Bankrupt crypto lender Genesis, along with its parent company Digital Currency Group (DCG), has reached an agreement that could potentially end an ongoing lawsuit seeking to recover $620M in repayments from DCG. Simultaneously, a federal judge has sanctioned crypto lending firm Voyager Digital and its affiliates, mandating a payment of $1.65B in monetary relief to the United States Federal Trade Commission (FTC). Additionally, Tether, the world's largest stablecoin issuer, has announced collaboration with the Department of Justice (DoJ) to aid in freezing the tokens linked to alleged crimes. In the same vein, Tether has also onboarded the United States Secret Service into its platform and is working closely with the Federal Bureau of Investigation (FBI).

3. Blockchain Technology

The International Monetary Fund (IMF), the World Bank, the Bank for International Settlements (BIS), and the Swiss National Bank have initiated a groundbreaking collaboration to explore the tokenization of "promissory notes" used by wealthier nations to make contributions to the World Bank's funds. The goal of the collaboration is to streamline financial processes and accelerate the transfer of funds to developing economies.
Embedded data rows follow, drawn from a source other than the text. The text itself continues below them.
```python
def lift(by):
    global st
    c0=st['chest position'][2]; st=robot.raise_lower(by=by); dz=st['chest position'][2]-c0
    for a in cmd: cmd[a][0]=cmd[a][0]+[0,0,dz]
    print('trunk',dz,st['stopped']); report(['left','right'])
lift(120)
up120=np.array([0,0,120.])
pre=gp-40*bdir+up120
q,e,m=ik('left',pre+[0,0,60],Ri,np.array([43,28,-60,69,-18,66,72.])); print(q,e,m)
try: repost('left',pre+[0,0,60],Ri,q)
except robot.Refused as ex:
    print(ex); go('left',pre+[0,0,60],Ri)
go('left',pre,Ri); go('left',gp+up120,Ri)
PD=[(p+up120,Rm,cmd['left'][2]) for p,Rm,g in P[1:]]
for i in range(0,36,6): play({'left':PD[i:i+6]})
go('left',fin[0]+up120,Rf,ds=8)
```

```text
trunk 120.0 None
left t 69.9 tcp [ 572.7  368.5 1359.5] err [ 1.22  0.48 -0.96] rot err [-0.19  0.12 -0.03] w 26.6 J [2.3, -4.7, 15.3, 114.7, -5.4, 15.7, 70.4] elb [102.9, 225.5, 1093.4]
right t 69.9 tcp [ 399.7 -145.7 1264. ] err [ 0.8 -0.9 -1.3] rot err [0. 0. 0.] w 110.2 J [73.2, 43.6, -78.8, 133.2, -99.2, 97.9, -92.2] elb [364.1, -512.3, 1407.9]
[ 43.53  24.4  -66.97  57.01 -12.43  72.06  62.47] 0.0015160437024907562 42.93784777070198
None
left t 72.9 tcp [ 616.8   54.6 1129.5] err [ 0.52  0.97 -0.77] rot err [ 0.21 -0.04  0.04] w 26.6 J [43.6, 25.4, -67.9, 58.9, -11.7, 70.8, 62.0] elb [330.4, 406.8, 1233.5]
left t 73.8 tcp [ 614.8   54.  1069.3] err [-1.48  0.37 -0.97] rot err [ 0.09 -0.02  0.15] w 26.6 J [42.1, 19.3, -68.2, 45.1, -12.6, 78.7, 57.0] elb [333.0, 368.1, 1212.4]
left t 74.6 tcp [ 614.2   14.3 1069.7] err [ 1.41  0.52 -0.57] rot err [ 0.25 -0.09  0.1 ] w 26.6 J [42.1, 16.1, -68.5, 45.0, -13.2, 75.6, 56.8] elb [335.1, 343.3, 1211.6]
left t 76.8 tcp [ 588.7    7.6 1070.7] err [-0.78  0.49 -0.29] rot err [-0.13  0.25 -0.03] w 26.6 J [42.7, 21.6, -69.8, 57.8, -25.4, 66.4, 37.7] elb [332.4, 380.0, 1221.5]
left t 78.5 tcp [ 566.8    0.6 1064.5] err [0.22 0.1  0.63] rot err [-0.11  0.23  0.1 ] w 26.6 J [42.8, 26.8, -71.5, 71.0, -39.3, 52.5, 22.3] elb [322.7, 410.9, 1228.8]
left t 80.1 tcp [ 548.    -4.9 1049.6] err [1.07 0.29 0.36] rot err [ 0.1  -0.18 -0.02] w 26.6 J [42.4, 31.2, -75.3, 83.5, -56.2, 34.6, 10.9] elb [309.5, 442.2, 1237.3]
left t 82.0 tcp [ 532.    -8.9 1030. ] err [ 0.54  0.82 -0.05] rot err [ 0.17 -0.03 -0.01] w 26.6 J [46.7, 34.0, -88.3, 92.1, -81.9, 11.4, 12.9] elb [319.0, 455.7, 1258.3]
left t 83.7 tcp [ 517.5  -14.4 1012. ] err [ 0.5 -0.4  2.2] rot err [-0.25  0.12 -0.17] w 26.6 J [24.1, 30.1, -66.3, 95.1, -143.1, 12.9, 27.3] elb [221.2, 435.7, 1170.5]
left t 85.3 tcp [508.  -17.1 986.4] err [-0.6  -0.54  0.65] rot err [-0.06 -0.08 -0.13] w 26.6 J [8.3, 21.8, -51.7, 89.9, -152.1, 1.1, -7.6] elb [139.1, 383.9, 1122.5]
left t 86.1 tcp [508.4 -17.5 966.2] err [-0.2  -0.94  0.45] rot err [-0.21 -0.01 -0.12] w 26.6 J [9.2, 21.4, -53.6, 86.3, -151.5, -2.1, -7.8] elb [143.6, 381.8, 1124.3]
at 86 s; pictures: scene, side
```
In Switzerland, the world's first commercial settlements of tokenized digital securities transactions was completed last week. A real wholesale Central Bank Digital Currency (CBDC) issued by the Swiss National Bank was utilized to enable the settlements on a fully regulated Distributed Ledger Technology (DLT)-based financial market infrastructure (FMI) for digital assets.

4. Payments

Last week, Swift announced the successful launch of the European Payment Council's One-Leg-Out Instant Credit Transfer scheme (OCT Inst). This development enables 24/7 processing of payments to and from Europe, marking a substantial leap forward in real-time payment capabilities. The live implementation follows a successful proof of concept earlier this year, conducted in collaboration with Iberpay, the European Payments System, and major banks spanning Spain, Australia, Brazil, and the UK.

5. AI

The recent AI agreement among France, Germany, and Italy, advocating for voluntary regulation of foundation models of AI, has sparked growing criticism. Amnesty International's Secretary General, Agnes Callamard, expressed concerns on November 27, asserting that concerns about stifling innovation are mere rhetoric from a small faction of tech companies aiming to dictate the "AI rulebook."
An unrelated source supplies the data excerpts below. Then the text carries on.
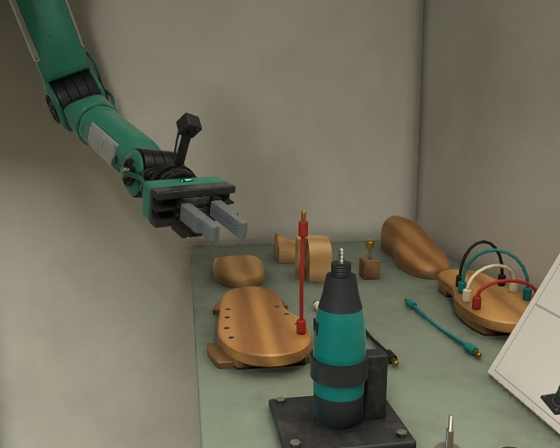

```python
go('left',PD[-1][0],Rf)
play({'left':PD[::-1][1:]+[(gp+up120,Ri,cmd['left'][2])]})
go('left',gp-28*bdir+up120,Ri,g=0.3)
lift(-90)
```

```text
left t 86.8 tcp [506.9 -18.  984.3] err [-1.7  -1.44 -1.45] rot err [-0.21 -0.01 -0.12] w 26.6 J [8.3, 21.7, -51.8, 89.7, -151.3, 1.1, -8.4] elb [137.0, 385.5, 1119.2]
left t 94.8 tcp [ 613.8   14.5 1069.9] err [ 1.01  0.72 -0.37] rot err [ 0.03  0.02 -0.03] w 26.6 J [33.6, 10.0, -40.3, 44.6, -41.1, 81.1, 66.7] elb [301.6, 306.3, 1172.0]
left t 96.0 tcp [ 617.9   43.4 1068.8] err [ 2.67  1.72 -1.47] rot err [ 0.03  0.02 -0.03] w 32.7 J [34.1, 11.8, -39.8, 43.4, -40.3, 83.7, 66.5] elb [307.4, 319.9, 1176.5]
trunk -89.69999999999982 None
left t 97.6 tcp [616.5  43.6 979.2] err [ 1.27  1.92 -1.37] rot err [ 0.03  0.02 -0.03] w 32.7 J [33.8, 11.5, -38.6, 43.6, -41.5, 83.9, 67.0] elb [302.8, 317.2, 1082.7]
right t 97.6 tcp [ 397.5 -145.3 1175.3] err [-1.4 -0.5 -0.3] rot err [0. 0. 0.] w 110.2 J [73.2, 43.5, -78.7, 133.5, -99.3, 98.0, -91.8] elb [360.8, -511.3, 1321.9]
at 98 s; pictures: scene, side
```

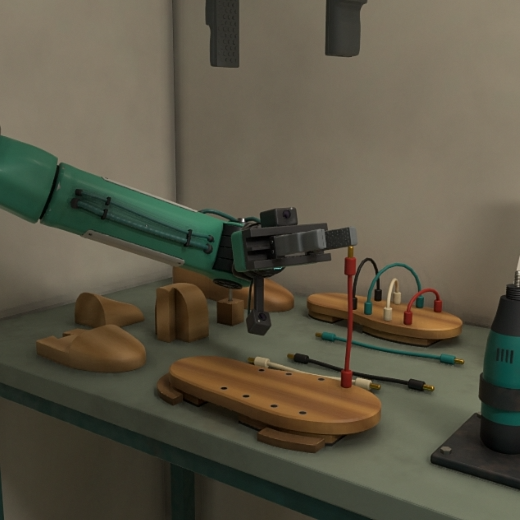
A new AI initiative called the Data and Trust Alliance, comprising over two dozen companies, including fintech giants like American Express and Mastercard, introduced data provenance standards to delineate the origin, history, and legal rights over data used in AI models. The framework is mainly designed to aid businesses adopting AI models and is less applicable to extensive language models trained on public web-scale datasets.

The UK National Cyber Security Centre (NCSC), the U.S. Cybersecurity and Infrastructure Security Agency (CISA), and 21 other cybersecurity organizations released a non-binding framework addressing the intersection of AI, cybersecurity, and critical infrastructure. The collaborative framework, although not binding, will be open for other countries to join.